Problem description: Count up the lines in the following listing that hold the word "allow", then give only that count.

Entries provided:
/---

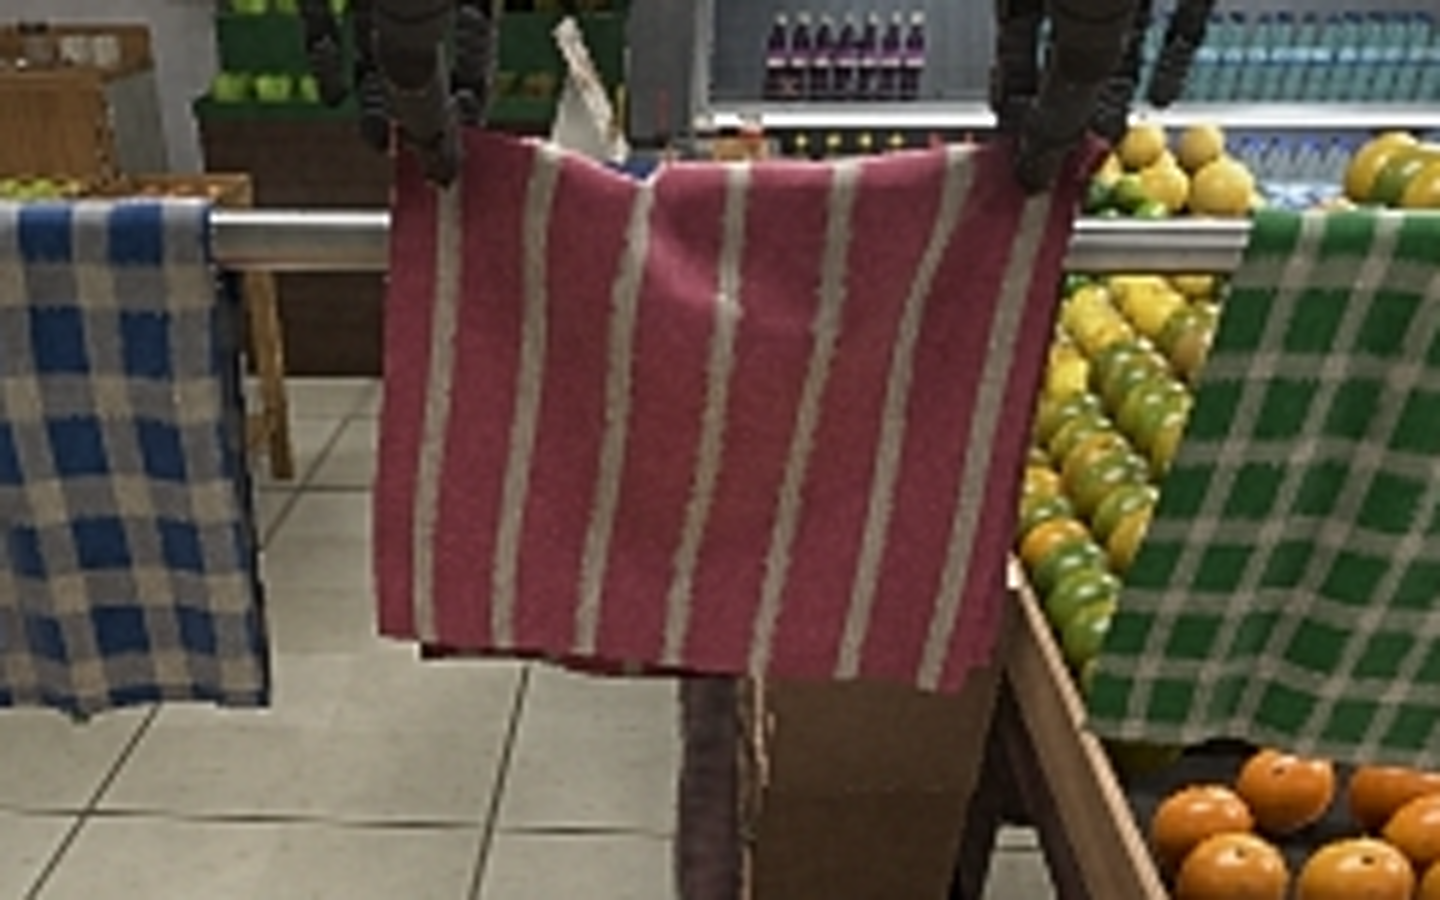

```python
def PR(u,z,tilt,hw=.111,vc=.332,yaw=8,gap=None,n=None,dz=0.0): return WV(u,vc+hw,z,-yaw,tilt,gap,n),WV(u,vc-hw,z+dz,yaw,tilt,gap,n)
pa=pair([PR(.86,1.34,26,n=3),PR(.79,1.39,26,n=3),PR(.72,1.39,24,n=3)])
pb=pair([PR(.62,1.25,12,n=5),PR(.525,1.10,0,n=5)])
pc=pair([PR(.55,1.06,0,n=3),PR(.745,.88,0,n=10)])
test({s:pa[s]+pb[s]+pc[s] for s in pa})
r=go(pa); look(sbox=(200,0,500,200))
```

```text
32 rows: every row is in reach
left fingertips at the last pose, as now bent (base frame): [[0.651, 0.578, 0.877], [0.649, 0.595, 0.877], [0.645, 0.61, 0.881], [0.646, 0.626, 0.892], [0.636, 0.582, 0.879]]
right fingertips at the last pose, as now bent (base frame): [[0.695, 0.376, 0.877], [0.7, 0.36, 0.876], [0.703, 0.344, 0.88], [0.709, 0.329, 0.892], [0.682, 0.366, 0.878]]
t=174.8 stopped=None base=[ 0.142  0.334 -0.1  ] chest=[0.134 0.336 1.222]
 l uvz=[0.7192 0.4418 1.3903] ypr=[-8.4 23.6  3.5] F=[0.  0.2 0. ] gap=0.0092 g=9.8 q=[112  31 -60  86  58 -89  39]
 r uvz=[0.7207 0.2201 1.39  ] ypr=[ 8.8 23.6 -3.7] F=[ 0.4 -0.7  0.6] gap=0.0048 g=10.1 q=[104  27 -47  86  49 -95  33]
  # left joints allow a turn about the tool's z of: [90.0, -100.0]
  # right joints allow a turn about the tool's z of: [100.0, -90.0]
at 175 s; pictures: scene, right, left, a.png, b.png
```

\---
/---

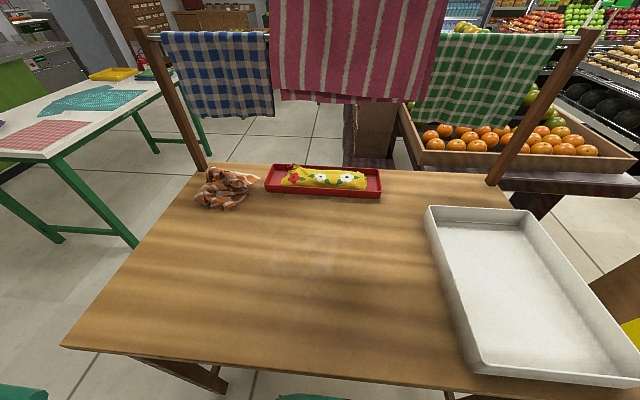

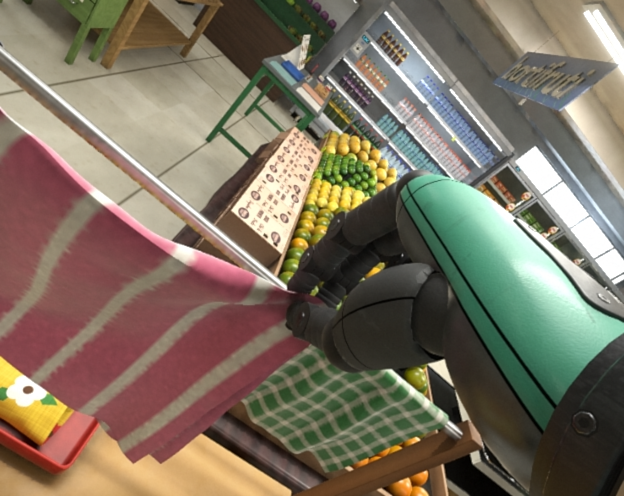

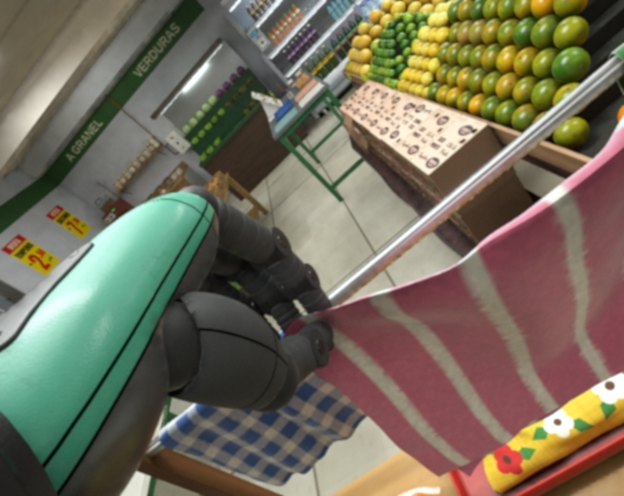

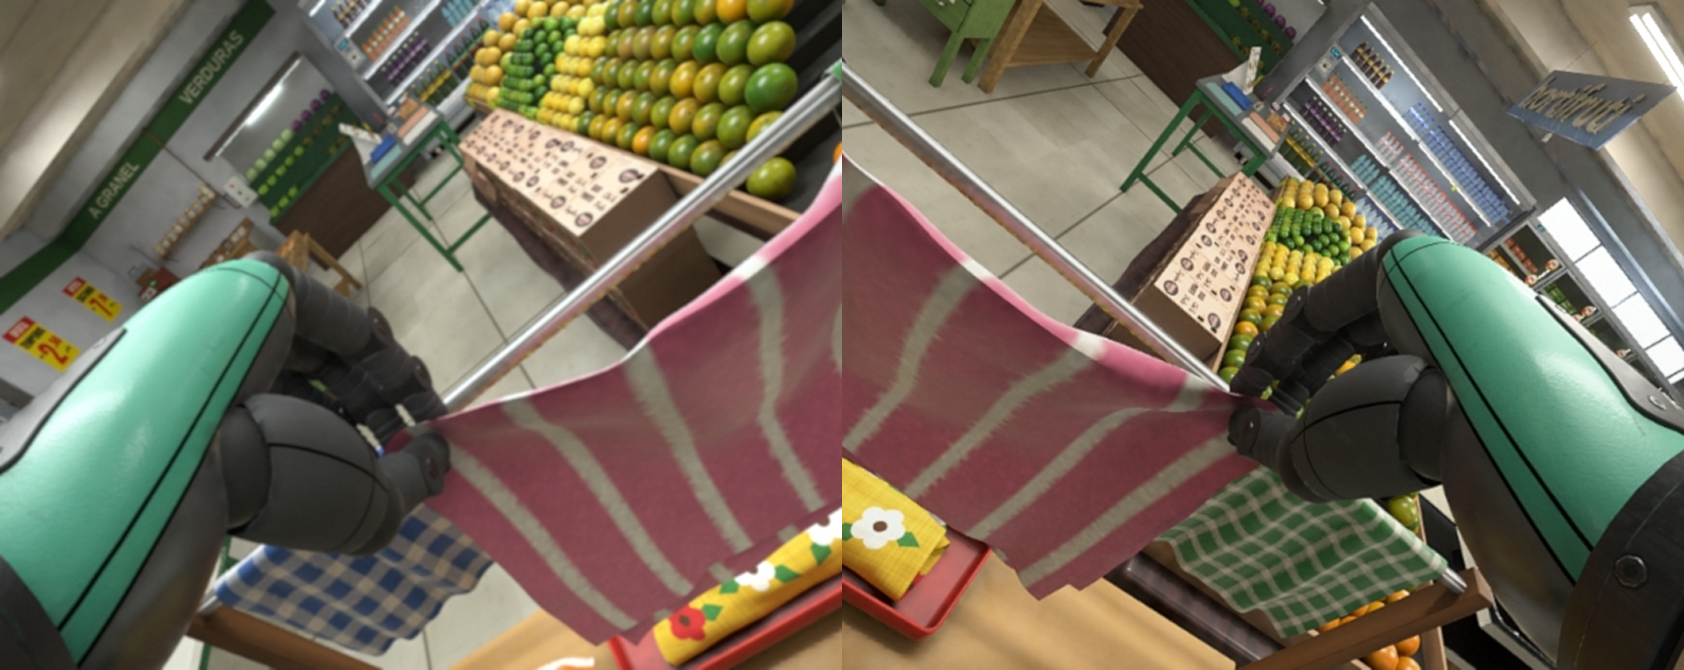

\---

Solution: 2